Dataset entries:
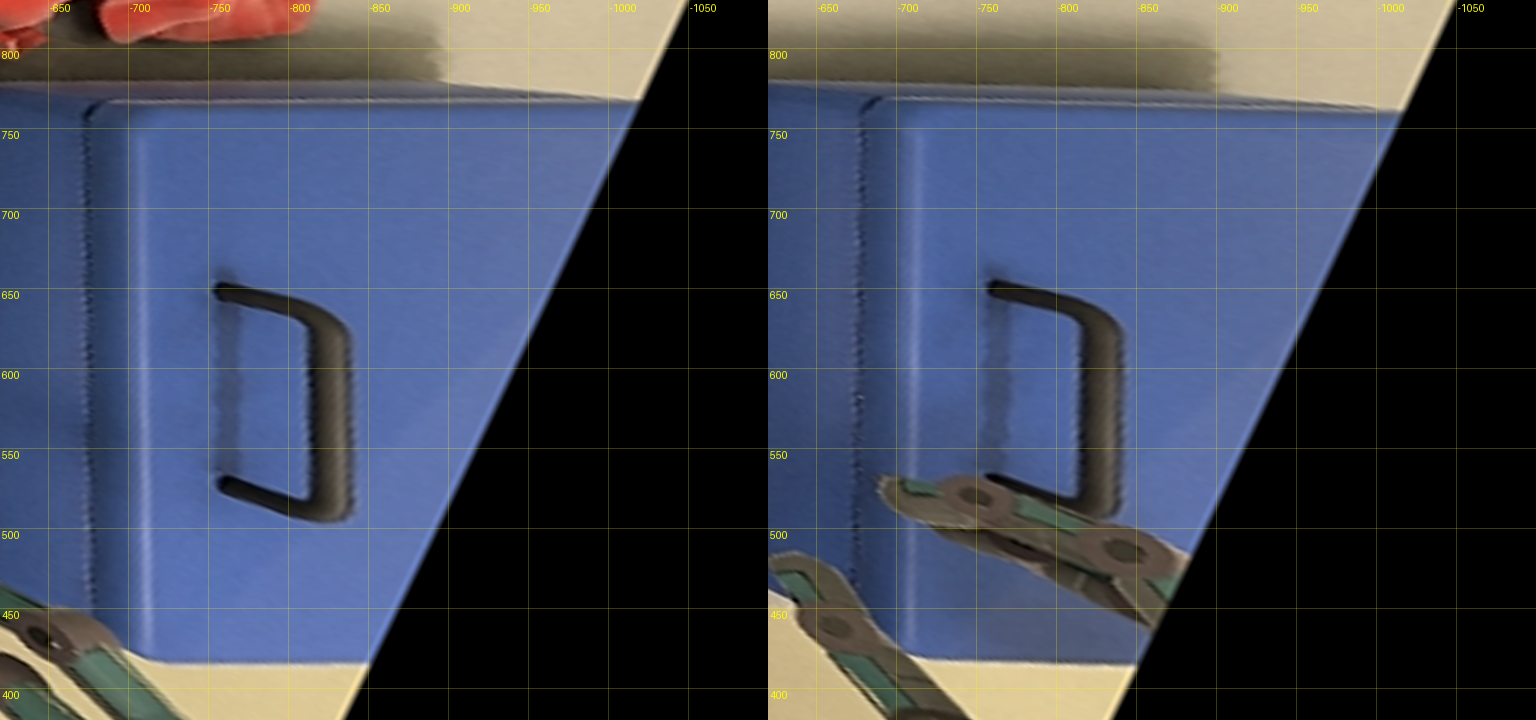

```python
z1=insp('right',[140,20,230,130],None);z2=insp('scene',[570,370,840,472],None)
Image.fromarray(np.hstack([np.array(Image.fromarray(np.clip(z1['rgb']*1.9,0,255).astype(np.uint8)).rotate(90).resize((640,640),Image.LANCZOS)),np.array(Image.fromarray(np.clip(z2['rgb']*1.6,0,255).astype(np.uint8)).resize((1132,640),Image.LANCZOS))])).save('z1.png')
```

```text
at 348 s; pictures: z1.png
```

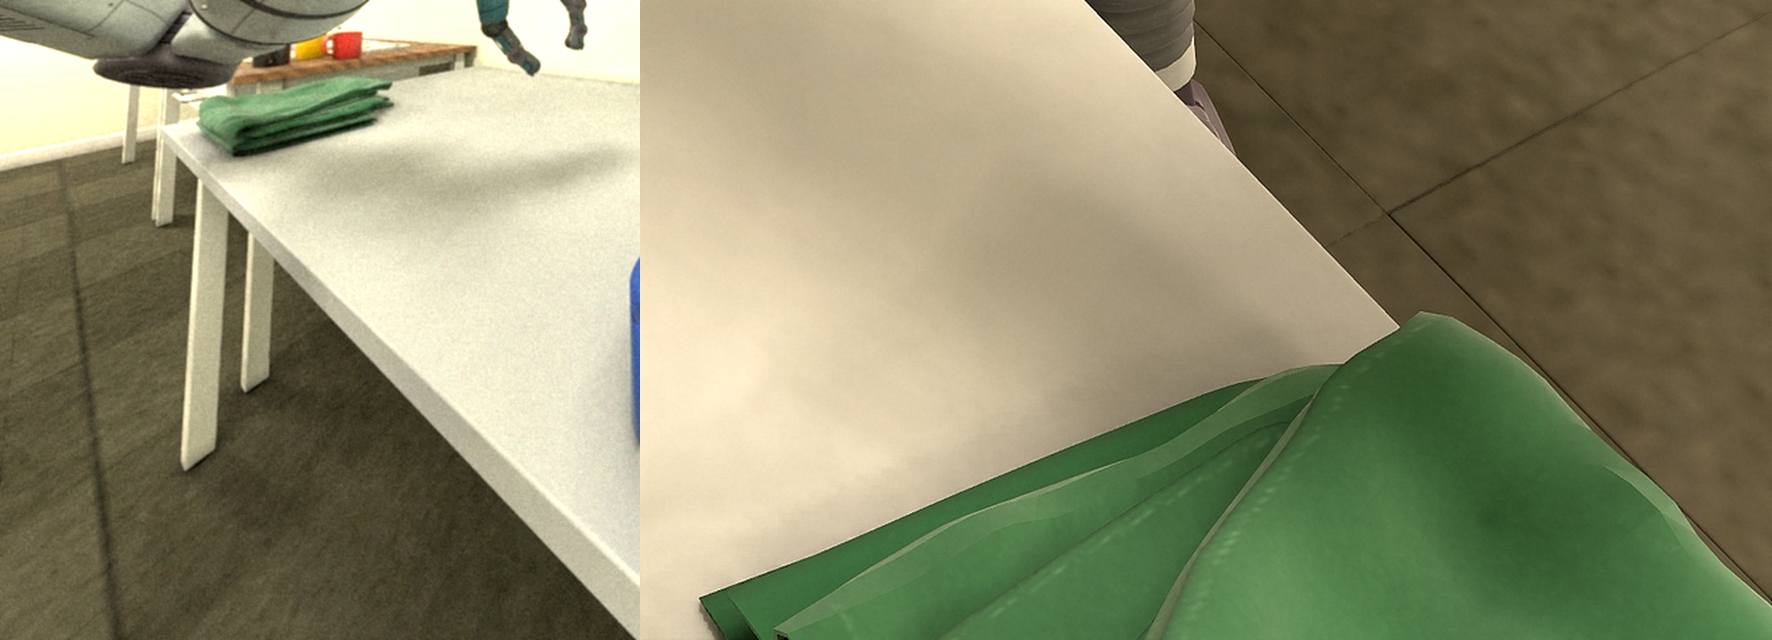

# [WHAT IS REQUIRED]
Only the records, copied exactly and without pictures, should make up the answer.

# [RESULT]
```python
z1=insp('right',[140,20,230,130],None);z2=insp('scene',[570,370,840,472],None)
Image.fromarray(np.hstack([np.array(Image.fromarray(np.clip(z1['rgb']*1.9,0,255).astype(np.uint8)).rotate(90).resize((640,640),Image.LANCZOS)),np.array(Image.fromarray(np.clip(z2['rgb']*1.6,0,255).astype(np.uint8)).resize((1132,640),Image.LANCZOS))])).save('z1.png')
```

```text
at 348 s; pictures: z1.png
```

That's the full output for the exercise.